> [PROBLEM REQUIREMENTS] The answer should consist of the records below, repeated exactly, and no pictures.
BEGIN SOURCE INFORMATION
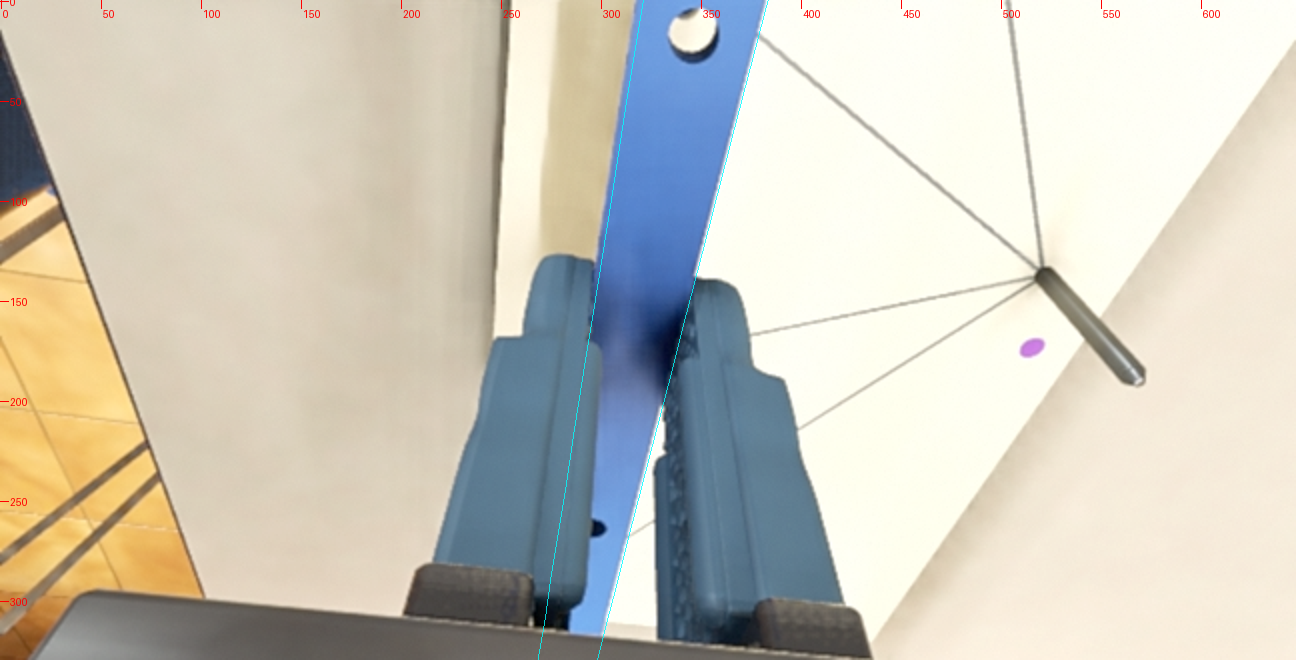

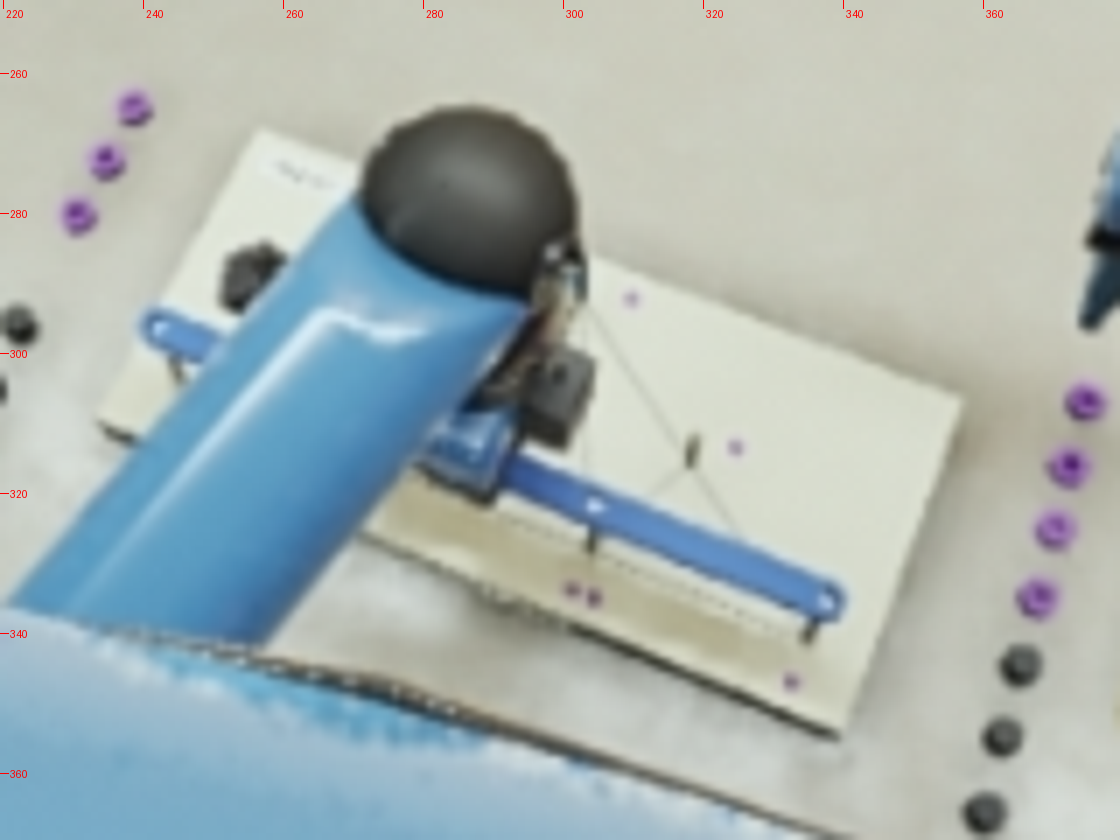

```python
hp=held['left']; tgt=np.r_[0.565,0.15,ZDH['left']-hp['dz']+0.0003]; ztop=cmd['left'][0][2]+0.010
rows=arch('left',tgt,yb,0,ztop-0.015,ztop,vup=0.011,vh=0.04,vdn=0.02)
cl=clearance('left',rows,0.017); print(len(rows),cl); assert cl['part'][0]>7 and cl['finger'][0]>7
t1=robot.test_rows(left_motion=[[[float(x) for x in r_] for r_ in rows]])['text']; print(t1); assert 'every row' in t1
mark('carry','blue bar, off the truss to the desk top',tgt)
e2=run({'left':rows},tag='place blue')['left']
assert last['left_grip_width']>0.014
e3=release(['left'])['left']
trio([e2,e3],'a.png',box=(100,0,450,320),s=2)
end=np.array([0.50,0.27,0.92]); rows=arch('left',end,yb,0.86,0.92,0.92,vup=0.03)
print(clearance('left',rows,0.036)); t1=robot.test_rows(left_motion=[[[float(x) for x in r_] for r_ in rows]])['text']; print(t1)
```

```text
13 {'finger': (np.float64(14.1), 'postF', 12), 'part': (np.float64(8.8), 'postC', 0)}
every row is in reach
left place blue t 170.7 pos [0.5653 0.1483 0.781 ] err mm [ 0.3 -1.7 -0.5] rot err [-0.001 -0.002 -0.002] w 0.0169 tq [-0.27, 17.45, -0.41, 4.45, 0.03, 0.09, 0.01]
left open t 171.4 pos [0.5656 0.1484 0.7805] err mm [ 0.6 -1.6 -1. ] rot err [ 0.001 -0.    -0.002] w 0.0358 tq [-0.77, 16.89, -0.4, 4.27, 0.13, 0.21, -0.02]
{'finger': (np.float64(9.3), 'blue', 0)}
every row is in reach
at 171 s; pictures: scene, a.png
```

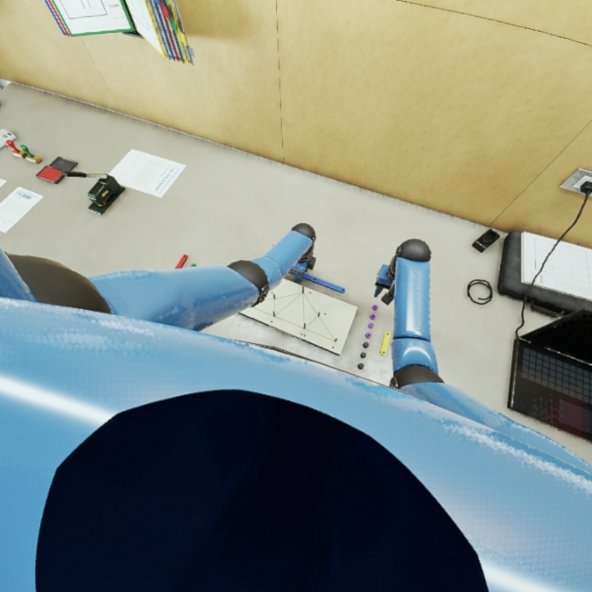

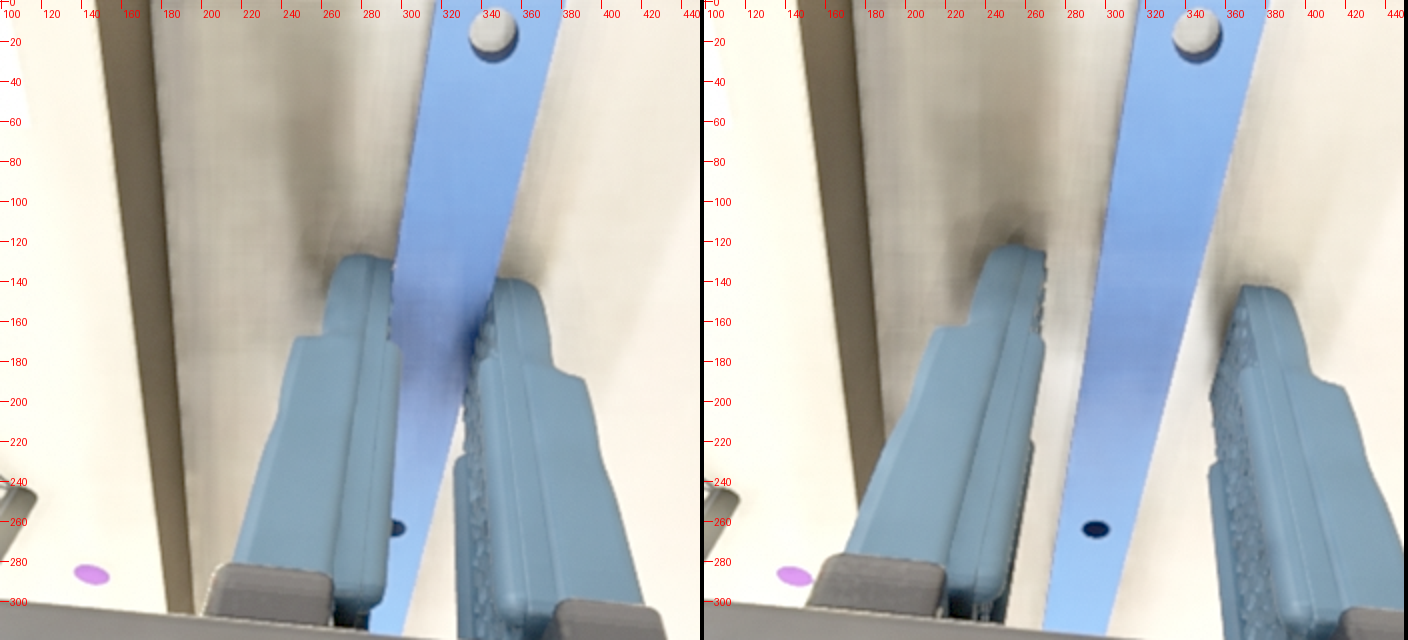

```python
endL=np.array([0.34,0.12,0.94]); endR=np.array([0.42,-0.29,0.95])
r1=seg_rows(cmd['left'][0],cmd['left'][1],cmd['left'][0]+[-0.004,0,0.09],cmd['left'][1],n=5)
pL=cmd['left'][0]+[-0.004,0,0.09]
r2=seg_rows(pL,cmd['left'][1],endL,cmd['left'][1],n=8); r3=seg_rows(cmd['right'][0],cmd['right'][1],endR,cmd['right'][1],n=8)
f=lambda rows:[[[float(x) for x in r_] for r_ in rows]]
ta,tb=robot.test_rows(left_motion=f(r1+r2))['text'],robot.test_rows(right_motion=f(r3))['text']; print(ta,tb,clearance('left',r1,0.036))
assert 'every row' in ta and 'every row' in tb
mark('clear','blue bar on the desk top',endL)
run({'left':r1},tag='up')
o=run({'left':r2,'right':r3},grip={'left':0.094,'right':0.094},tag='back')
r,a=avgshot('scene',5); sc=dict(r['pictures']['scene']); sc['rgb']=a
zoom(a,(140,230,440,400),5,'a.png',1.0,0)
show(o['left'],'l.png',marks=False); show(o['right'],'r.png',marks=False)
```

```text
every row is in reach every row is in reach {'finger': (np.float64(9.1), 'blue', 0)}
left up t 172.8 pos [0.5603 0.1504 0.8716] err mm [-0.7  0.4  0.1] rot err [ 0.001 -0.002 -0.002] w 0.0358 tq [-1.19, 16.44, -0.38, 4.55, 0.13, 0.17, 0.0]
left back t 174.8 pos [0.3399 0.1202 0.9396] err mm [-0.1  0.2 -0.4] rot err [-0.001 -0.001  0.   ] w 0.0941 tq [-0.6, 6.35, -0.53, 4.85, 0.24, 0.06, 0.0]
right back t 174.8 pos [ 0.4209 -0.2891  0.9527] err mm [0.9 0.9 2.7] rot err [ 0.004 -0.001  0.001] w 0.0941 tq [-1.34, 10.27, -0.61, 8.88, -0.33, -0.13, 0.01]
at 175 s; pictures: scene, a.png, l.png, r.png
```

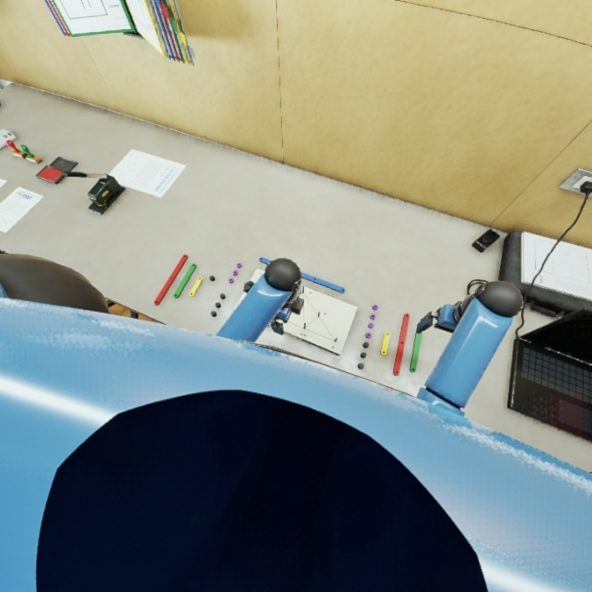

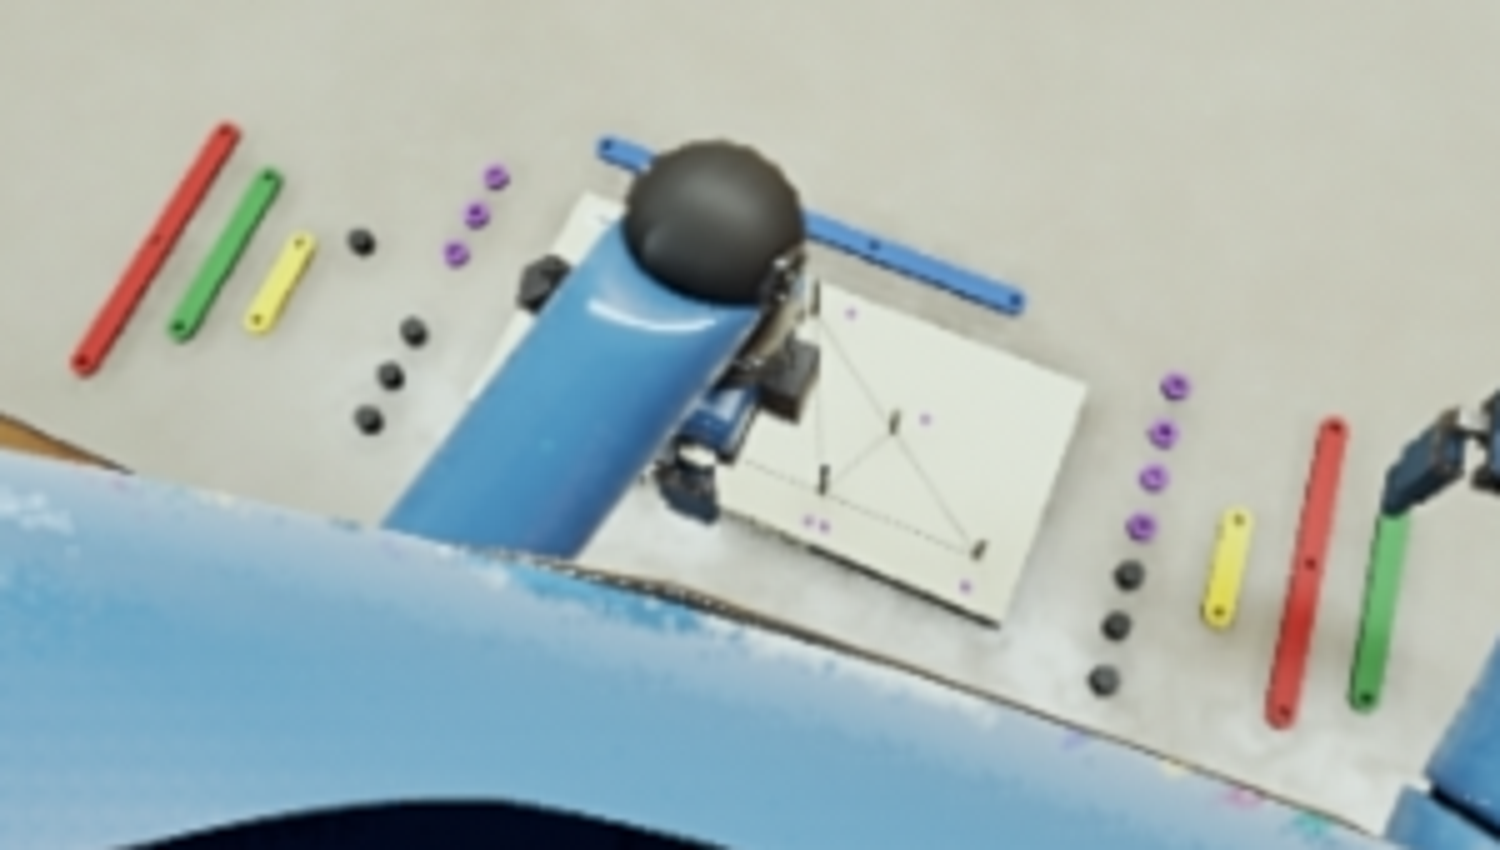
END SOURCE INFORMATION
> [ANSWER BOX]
```python
hp=held['left']; tgt=np.r_[0.565,0.15,ZDH['left']-hp['dz']+0.0003]; ztop=cmd['left'][0][2]+0.010
rows=arch('left',tgt,yb,0,ztop-0.015,ztop,vup=0.011,vh=0.04,vdn=0.02)
cl=clearance('left',rows,0.017); print(len(rows),cl); assert cl['part'][0]>7 and cl['finger'][0]>7
t1=robot.test_rows(left_motion=[[[float(x) for x in r_] for r_ in rows]])['text']; print(t1); assert 'every row' in t1
mark('carry','blue bar, off the truss to the desk top',tgt)
e2=run({'left':rows},tag='place blue')['left']
assert last['left_grip_width']>0.014
e3=release(['left'])['left']
trio([e2,e3],'a.png',box=(100,0,450,320),s=2)
end=np.array([0.50,0.27,0.92]); rows=arch('left',end,yb,0.86,0.92,0.92,vup=0.03)
print(clearance('left',rows,0.036)); t1=robot.test_rows(left_motion=[[[float(x) for x in r_] for r_ in rows]])['text']; print(t1)
```

```text
13 {'finger': (np.float64(14.1), 'postF', 12), 'part': (np.float64(8.8), 'postC', 0)}
every row is in reach
left place blue t 170.7 pos [0.5653 0.1483 0.781 ] err mm [ 0.3 -1.7 -0.5] rot err [-0.001 -0.002 -0.002] w 0.0169 tq [-0.27, 17.45, -0.41, 4.45, 0.03, 0.09, 0.01]
left open t 171.4 pos [0.5656 0.1484 0.7805] err mm [ 0.6 -1.6 -1. ] rot err [ 0.001 -0.    -0.002] w 0.0358 tq [-0.77, 16.89, -0.4, 4.27, 0.13, 0.21, -0.02]
{'finger': (np.float64(9.3), 'blue', 0)}
every row is in reach
at 171 s; pictures: scene, a.png
```



```python
endL=np.array([0.34,0.12,0.94]); endR=np.array([0.42,-0.29,0.95])
r1=seg_rows(cmd['left'][0],cmd['left'][1],cmd['left'][0]+[-0.004,0,0.09],cmd['left'][1],n=5)
pL=cmd['left'][0]+[-0.004,0,0.09]
r2=seg_rows(pL,cmd['left'][1],endL,cmd['left'][1],n=8); r3=seg_rows(cmd['right'][0],cmd['right'][1],endR,cmd['right'][1],n=8)
f=lambda rows:[[[float(x) for x in r_] for r_ in rows]]
ta,tb=robot.test_rows(left_motion=f(r1+r2))['text'],robot.test_rows(right_motion=f(r3))['text']; print(ta,tb,clearance('left',r1,0.036))
assert 'every row' in ta and 'every row' in tb
mark('clear','blue bar on the desk top',endL)
run({'left':r1},tag='up')
o=run({'left':r2,'right':r3},grip={'left':0.094,'right':0.094},tag='back')
r,a=avgshot('scene',5); sc=dict(r['pictures']['scene']); sc['rgb']=a
zoom(a,(140,230,440,400),5,'a.png',1.0,0)
show(o['left'],'l.png',marks=False); show(o['right'],'r.png',marks=False)
```

```text
every row is in reach every row is in reach {'finger': (np.float64(9.1), 'blue', 0)}
left up t 172.8 pos [0.5603 0.1504 0.8716] err mm [-0.7  0.4  0.1] rot err [ 0.001 -0.002 -0.002] w 0.0358 tq [-1.19, 16.44, -0.38, 4.55, 0.13, 0.17, 0.0]
left back t 174.8 pos [0.3399 0.1202 0.9396] err mm [-0.1  0.2 -0.4] rot err [-0.001 -0.001  0.   ] w 0.0941 tq [-0.6, 6.35, -0.53, 4.85, 0.24, 0.06, 0.0]
right back t 174.8 pos [ 0.4209 -0.2891  0.9527] err mm [0.9 0.9 2.7] rot err [ 0.004 -0.001  0.001] w 0.0941 tq [-1.34, 10.27, -0.61, 8.88, -0.33, -0.13, 0.01]
at 175 s; pictures: scene, a.png, l.png, r.png
```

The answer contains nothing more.